Вася тоже встал с матраса, двинулся к своим софитам.
— Братья-с-Торбы? Хоббиты, что ли? Включать свет?
— Тырбы они, а не «торбы». Не надо пока все включать, изжаримся. Одну дальнюю включи.
— Грузины? Или абхазы? У них там все на «а» заканчивается. Была у меня, Егоров, одна пианистка,училка в музшколе. Капба была ее фамилия. Ох, я тебе скажу, Егоров, где попало такое не найдешь, восточная страсть, горный темперамент я потом ногти грыз, и все хотел ее нового мужа героем своего фильма ужасов сделать, хотя и сам же виноват был не ценил пианистку, пока не проебал дальнюю включать, которая на дверь светит или перекрест?
— Так то на «а» кончается, а то на «у». Тырбу на «у». Румыны они или молдаваны или хуй его поймет, какие цыганы — не разбираюсь. У Хаши работают, но невысоко стоят. Пока типа стажеры под Каштыляном. Вторую лампу включать не надо. Вот так, отлично, чтобы со входа в глаза давало, как в гестапо. О, заебись, все. Только не снимай, пока не скажу.
Вася встал возле штатива, Егоров напротив двери, натягивая на голову черную балаклаву с прорезями для глаз и рта. Постояли молча, прислушиваясь к лестнице.
— Вась?
— А?
— А может, найдем твою Капбу, мужа отпустим в верхнюю тундру, да и будешь с ней в четыре руки играть на пианино?
— Егоров, не шути так. У нее уже двое своих детей и преподавание. — Вася вышел из-за штатива.
— Вась, перестань. Извини. Напряженный ты, я вижу. Пытаюсь как-то помочь тебе, отвлечь. Неудачно пошутил, согласен. За тебя переживаю. Прости, Вася. Все нормально.
2.1.
По лестнице затопали, невнятно ругаясь и спотыкаясь на ступеньках. Затем показался Тырбу-младший, рослый и носатый, вытаскивая за плечо женскую фигуру с синим мешком, похожим на школьный, от сменной обуви, на голове. За ними зашел Тырбу-старший, сухой, поменьше брата ростом, но точно такой же чернявый и носатый, подталкивая девушку сзади.
Поставили перед Егоровым, старший потянул мешок на затылке, задирая голову добычи вверх и обтягивая ее лицо синей тканью.
— Авиапочта прибыла. Мешок снимать, начальник? Костыль сказал
— Это чо за хуйня? — удивленно перебил его Егоров. — Где вы ее в таком виде достали?
Девушка стояла босиком, в хлопчатых трусиках с принтом «Kissmos» на лобке, в белой майке со стразами. И с полотняным обувным мешком на голове.
— Где ее штаны, блядь? Где обувь? Она что, в трусах и босиком по улице разгуливала?
— Эй, хорошие вещи были, — сказал, ухмыльнувшись, Тырбу-старший. — Зачем им пропадать? Знаешь что такое «Кавалли»? Что такое «Прада» знаешь? Лицо смотреть будешь? Мешок снимать? Вот, над жопой партак есть, как в ориентировке. Можешь проверить. Она самая.

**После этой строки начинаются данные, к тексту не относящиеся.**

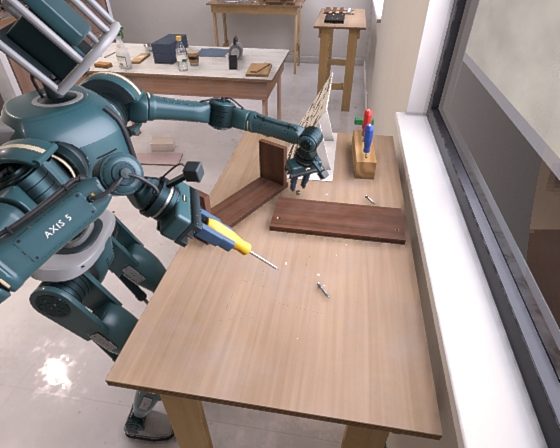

Тырбу развернул женщину задницей к Егорову и показал татуировку, непонятно зачем приспустив трусики, хотя и так все было прекрасно видно.
— Эта? Или не эта? Все как Каштылян сказал, да. Специально посмотрел на жопу, пизду полапал, бритая, чистая. Эта такая и должна быть. Или что не так, начальник? Назад ее везти? — Тырбу весело заржал. — Другую привезти? Скажи — какую хочешь? — теперь ржал уже и младший Тырбу. — Любую привезу!
Егоров смотрел на братьев, катая желваки.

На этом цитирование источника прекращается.